The visitors’ locker room at Ford Field in Detroit was nearly silent last weekend as the Vikings tried to turn the page on a 31-9 loss to the Detroit Lions.
Instead of earning the No. 1 seed in the NFC and ensuring the road to the Super Bowl went through U.S. Bank Stadium in Minneapolis, the Vikings were suddenly heading on the road for the first round of the playoffs.
The fallout was enough for head coach Kevin O’Connell to tap into his memory bank. Though he rarely brings up his time with the Los Angeles Rams unprompted, the similarities were too much for him to ignore.
“I was a part of a team in 2021,” O’Connell said. “We lost our last game and found a way to do what we needed to do to have a chance to play for a world championship.”
If the Vikings need a blueprint, those Rams provided one with their Super Bowl run.
It also helps that O’Connell, offensive coordinator Wes Phillips, running back Cam Akers, receiver Brandon Powell, and tight end Johnny Mundt were all a part of that that experience with the Rams.
“We didn’t get the result we wanted in that last (regular-season) game, and we were able to, in many ways, do what we’re attempting to do this week,” O’Connell said. “We’ve got to make sure we find a way to do a lot of those things in a single elimination tournament to give ourselves the best chance to win a game.”
After losing to the San Francisco 49ers in overtime of the regular season finale, the Rams entered the playoffs with nobody expecting much out of them. Not only did the road to the Super Bowl get much more challenging, period, the Rams had lost six straight game to the 49ers.
The narrative suggested that if the Rams had to play the 49ers at any point in the playoffs, they would succumb to them once again. Naturally, the Rams dispatched the Arizona Cardinals, then beat the Tampa Bay Buccaneers to set up a rematch with the 49ers.
“We really didn’t have the right formula or the right answer,” Phillips. “We were able to kind of put together a good plan for the NFC Championship Game and we were able to get that win.”
In the Super Bowl, the Rams defeated the Cincinnati Bengals, pulling ahead in the final minutes, when star quarterback Matthew Stafford found star receiver Cooper Kupp in the back of the end zone.

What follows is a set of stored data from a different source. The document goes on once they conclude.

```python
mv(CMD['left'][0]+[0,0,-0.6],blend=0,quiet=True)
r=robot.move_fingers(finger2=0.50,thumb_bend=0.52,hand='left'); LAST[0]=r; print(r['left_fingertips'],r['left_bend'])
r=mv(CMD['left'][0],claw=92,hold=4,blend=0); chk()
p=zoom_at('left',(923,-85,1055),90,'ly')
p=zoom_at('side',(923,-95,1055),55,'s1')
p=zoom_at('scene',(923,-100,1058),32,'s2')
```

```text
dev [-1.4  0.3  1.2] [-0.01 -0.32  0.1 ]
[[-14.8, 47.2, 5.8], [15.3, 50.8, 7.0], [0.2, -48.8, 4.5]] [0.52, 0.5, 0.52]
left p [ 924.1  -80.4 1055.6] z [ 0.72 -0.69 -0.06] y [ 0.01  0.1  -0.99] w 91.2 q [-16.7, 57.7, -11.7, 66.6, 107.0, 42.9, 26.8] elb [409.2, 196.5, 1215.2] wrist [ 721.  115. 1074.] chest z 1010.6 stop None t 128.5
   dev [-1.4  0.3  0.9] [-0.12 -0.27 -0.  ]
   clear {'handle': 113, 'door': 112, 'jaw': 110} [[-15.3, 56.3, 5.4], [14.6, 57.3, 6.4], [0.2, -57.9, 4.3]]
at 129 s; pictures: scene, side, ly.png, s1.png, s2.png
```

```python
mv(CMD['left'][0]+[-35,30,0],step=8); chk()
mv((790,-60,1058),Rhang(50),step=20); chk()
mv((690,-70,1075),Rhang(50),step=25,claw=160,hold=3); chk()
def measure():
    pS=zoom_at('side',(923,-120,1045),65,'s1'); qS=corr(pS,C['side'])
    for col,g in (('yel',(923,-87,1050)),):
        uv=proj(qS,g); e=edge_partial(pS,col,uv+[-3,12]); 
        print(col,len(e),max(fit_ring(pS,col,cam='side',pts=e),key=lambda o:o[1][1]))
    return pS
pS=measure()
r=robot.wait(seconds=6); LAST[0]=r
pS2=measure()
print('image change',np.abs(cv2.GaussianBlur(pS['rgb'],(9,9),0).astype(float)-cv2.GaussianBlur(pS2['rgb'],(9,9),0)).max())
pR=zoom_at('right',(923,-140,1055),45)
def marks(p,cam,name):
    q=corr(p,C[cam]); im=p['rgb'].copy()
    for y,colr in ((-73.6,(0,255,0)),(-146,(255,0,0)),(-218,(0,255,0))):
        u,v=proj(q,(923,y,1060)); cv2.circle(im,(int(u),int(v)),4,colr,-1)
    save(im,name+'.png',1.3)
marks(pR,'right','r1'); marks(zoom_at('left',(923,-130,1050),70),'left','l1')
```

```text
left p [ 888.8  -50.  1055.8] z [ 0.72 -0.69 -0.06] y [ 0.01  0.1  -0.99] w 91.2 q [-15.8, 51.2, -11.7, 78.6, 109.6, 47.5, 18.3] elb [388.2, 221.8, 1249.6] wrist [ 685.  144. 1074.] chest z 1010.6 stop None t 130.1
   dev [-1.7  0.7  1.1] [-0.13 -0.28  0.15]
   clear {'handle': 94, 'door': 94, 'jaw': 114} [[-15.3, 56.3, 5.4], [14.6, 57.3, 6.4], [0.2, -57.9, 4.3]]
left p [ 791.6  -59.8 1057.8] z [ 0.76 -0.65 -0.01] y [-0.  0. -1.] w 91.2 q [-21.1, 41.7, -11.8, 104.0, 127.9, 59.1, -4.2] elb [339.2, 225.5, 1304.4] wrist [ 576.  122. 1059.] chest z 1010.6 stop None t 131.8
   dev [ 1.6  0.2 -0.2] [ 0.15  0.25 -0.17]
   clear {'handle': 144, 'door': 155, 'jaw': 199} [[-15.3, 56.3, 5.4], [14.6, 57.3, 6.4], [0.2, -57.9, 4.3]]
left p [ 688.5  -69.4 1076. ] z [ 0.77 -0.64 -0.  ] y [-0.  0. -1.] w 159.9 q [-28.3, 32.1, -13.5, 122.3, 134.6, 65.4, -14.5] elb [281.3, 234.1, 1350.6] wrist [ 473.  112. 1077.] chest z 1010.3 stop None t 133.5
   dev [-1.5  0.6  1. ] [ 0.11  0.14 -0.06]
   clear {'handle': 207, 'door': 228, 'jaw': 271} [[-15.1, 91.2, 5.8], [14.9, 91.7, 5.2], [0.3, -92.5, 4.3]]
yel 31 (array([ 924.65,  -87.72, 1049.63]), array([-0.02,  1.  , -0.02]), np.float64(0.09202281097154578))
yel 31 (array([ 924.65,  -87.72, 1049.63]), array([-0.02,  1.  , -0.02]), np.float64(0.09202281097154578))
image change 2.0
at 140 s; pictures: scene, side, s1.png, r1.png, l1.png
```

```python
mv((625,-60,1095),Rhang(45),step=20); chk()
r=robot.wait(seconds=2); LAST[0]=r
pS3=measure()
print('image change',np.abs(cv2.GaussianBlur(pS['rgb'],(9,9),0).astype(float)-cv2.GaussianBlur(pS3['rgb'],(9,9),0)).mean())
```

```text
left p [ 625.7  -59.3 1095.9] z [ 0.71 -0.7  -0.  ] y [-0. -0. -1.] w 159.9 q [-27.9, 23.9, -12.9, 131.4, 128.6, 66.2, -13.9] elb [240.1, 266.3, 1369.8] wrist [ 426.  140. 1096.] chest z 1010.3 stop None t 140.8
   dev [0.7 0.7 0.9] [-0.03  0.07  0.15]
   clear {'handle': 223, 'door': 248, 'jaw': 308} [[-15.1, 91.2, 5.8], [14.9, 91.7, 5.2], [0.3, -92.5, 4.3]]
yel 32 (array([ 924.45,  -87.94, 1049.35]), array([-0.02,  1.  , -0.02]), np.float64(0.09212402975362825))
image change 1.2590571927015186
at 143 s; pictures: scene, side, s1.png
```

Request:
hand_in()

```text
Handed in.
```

That moment on the biggest stage was a microcosm of the Super Bowl run as the Rams consistently got production from their best players, with Stafford, Kupp, and star defensive tackle Aaron Darnold, among a handful of others, stepping up whenever they needed it.
As he reflected on the Super Bowl run, O’Connell admitted that the Rams also needed a fair share of good fortune.
“I can think back to 7 to 10 plays throughout the course of that run,” O’Connell said. “If any of those go differently, who knows what happens?”
Some notable inflection points for the Rams included a furious comeback led by the Buccaneers quarterback Tom Brady in the divisional round that came up a little bit short, and maybe most notably, a dropped interception by 49ers safety Jaquiski Tartt in the NFC Championship Game that loomed large down the stretch.
The path wasn’t easy for the Rams, nor will it be for the Vikings. That said, the loss to the 49ers wasn’t a death sentence for the Rams, and the loss to the Lions doesn’t have to be for the Vikings.
“We knew it was the playoffs; we couldn’t lose because we didn’t want to go home,” Powell said. “Just being on that team and seeing how well everybody executed was a big thing for me. You have to have execution to win these type of games. I think we’ve got the players on this team to get it done.”
Fittingly, for the Vikings to replicate that Super Bowl run, they will first need to start by beating the Rams.
“We’ve got experience having things not go our way very recently,” O’Connell said. “What are we going to do about it as a team to make sure we go play the kind of game we want to play in a game like this?”